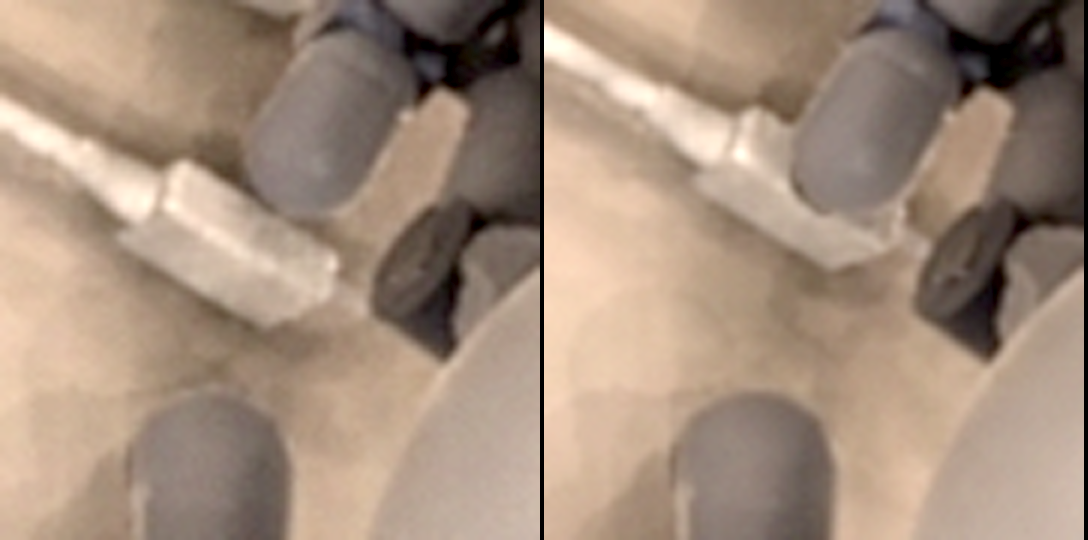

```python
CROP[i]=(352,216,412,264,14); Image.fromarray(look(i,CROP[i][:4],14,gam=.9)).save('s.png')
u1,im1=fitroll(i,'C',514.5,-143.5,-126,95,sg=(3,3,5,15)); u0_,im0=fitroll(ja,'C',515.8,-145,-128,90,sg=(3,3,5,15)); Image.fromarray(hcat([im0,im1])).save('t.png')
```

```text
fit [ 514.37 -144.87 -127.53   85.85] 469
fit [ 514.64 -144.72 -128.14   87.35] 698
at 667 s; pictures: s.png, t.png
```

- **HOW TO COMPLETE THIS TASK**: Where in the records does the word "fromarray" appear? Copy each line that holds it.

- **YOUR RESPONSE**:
CROP[i]=(352,216,412,264,14); Image.fromarray(look(i,CROP[i][:4],14,gam=.9)).save('s.png')
u1,im1=fitroll(i,'C',514.5,-143.5,-126,95,sg=(3,3,5,15)); u0_,im0=fitroll(ja,'C',515.8,-145,-128,90,sg=(3,3,5,15)); Image.fromarray(hcat([im0,im1])).save('t.png')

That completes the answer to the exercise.